Cypherpunk x Institutional Privacy

The following write-up is based on a talk given at Cypherpunk Congress, Devconnect in Buenos Aires, November, 2025.

Today I’m going to talk about cypherpunks and institutional privacy. These are two words you usually don’t see in the same sentence, and I thought it’d be interesting to explore both the overlap and tension between them - cypherpunks and institutions are very different groups of people. What is the intersection, if any, between them when it comes to privacy? How should we think about this?

As a brief prelude: when we talk about privacy we mean selective disclosure - having control over who learns what information, when, and under what conditions. By “cypherpunks” we refer to the tradition of using strong cryptography and privacy-preserving technology as tools for social change, emphasizing individual sovereignty in cyberspace.

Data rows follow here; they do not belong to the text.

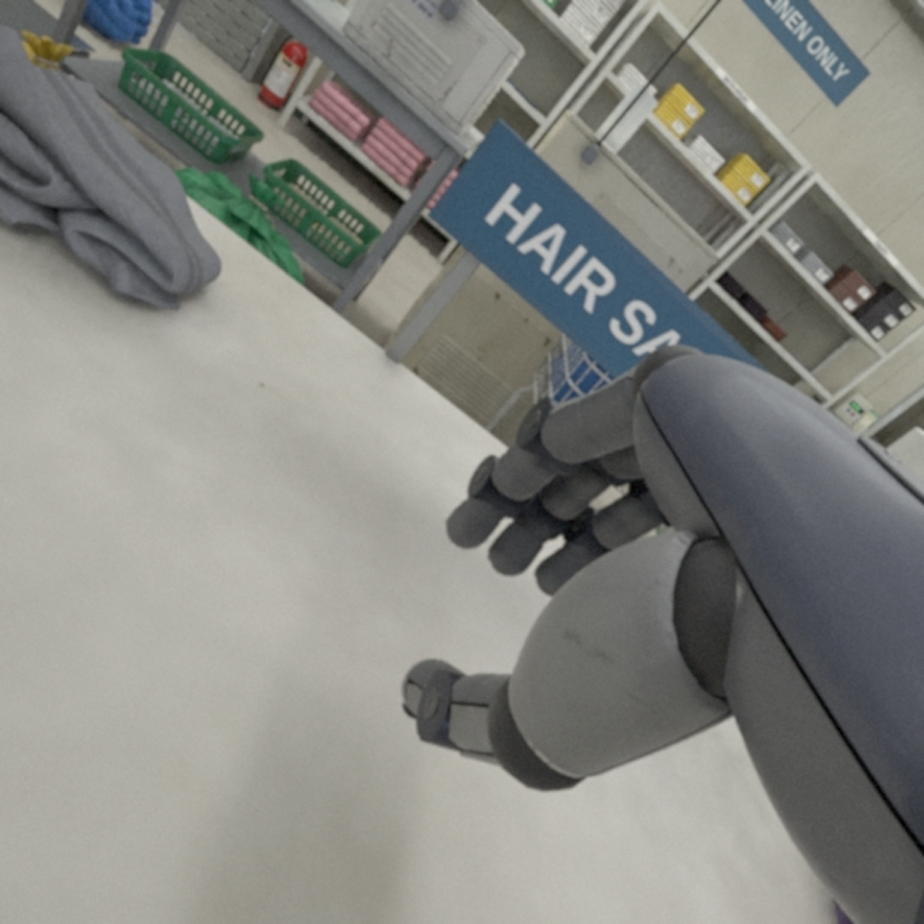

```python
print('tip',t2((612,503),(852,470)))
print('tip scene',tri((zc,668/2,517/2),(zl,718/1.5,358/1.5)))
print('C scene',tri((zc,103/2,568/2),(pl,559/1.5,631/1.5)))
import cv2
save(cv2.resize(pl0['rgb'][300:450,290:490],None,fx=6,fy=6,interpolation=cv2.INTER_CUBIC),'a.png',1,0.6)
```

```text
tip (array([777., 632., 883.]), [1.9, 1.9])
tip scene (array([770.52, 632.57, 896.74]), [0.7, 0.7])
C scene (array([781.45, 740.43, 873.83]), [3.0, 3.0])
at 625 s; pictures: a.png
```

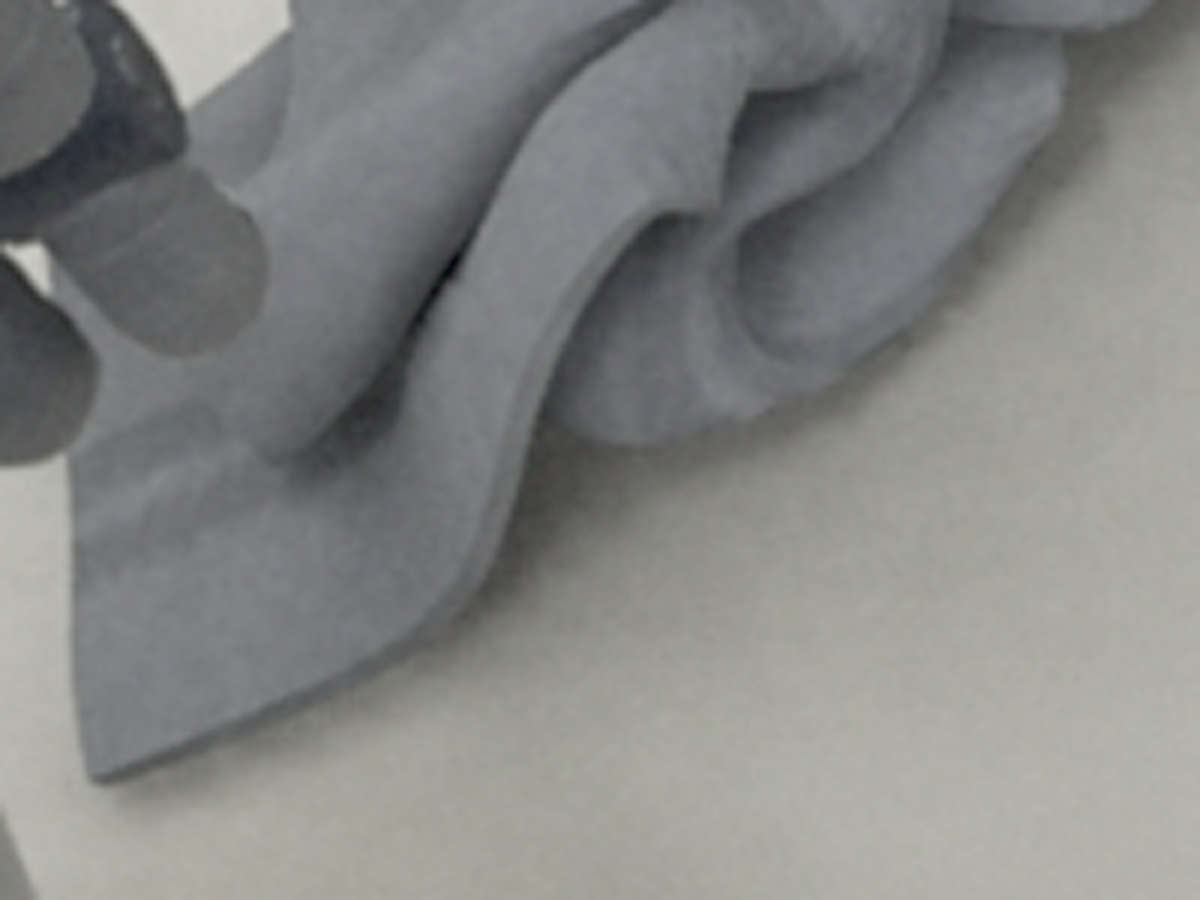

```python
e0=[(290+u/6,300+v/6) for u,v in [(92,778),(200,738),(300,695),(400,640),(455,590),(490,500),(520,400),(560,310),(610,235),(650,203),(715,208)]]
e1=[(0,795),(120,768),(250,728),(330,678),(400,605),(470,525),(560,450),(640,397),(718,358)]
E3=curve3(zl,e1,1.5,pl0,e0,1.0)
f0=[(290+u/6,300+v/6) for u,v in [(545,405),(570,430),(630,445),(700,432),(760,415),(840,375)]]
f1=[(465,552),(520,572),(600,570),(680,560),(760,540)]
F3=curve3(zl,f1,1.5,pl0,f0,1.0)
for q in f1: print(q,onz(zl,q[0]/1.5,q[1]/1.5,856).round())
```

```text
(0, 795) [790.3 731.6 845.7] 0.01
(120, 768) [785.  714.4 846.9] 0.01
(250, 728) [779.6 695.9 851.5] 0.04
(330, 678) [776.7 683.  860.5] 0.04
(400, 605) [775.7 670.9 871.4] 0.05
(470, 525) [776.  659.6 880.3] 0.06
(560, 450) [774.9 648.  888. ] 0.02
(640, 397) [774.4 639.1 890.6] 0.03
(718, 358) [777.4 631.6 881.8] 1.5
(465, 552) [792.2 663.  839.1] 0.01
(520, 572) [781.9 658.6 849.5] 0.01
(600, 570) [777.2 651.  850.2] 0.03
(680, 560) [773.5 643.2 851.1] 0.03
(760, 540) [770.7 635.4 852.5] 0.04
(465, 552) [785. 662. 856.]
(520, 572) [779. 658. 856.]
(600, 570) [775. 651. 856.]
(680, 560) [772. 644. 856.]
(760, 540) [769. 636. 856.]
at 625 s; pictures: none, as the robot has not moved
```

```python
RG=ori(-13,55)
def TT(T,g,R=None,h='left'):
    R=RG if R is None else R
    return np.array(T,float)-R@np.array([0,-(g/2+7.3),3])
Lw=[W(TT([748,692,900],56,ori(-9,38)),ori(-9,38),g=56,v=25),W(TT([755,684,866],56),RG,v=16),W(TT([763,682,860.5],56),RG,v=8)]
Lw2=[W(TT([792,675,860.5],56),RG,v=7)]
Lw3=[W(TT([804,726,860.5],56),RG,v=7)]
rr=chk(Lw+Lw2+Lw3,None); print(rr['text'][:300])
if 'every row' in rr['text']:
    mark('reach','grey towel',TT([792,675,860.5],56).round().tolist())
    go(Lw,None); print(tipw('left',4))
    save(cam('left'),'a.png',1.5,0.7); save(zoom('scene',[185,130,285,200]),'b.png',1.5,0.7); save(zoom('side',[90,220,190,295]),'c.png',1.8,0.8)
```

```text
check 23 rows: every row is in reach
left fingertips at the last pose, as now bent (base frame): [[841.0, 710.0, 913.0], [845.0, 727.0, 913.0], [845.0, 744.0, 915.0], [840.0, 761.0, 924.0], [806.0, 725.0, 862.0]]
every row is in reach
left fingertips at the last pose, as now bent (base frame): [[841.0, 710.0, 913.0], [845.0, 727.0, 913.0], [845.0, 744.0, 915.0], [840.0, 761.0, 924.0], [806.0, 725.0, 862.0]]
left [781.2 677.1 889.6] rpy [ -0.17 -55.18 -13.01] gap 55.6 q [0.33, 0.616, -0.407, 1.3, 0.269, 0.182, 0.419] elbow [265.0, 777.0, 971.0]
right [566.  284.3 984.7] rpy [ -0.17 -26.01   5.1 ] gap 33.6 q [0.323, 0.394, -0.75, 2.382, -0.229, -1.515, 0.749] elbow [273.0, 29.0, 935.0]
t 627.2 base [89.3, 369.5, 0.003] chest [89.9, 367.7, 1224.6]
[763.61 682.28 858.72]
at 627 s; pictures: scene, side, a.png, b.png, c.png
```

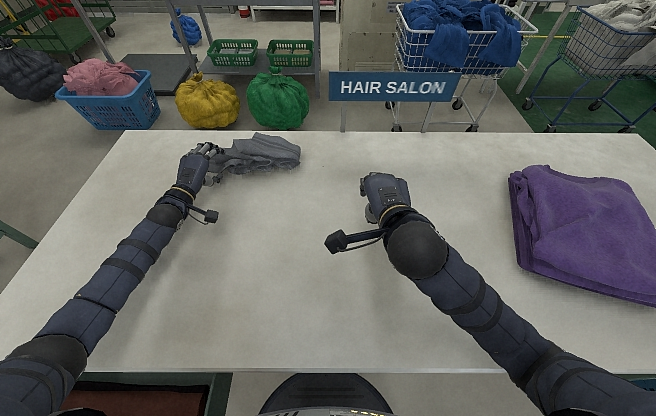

We divide this write-up into three parts. First, we look at the tension and overlap between these two different animals. Then we’ll look at what institutions care about when they talk about privacy. This leads into the work we are doing creating an Institutional Privacy Map, exposing what institutions actually need when they talk about privacy - and what solutions are available in the Ethereum ecosystem.

Finally, we’ll look at how these different worlds can co-exist on neutral rails. What does this mean in terms of specific patterns you might use, or how you might solve certain use cases? We’ll also touch on how you can contribute to this effort.

Part 1 - Tension & Overlap

It is important that we are honest about the differences between these groups. But we should also not be blind to the fact that there are many similarities between them.

Some questions

Do cypherpunks and institutions actually want the same thing when we talk about privacy?
Where’s the overlap vs opposition in terms of culture, social norms, and technology?
Can both coexist on credibly neutral rails (e.g., Ethereum)?
What does a plural approach look like?
Can we onboard institutions onto public blockchains without sacrificing the cypherpunk guarantees that made this all interesting in the first place?

Why this room, why now

Why are we talking about this at a cypherpunk event?

When we look at public blockchain infrastructure like Ethereum, it aggregates users, tooling, and liquidity - creating massive network effects. Empirically, institutions are exploring privacy on public infrastructure, alongside alternatives like private and consortium L1s.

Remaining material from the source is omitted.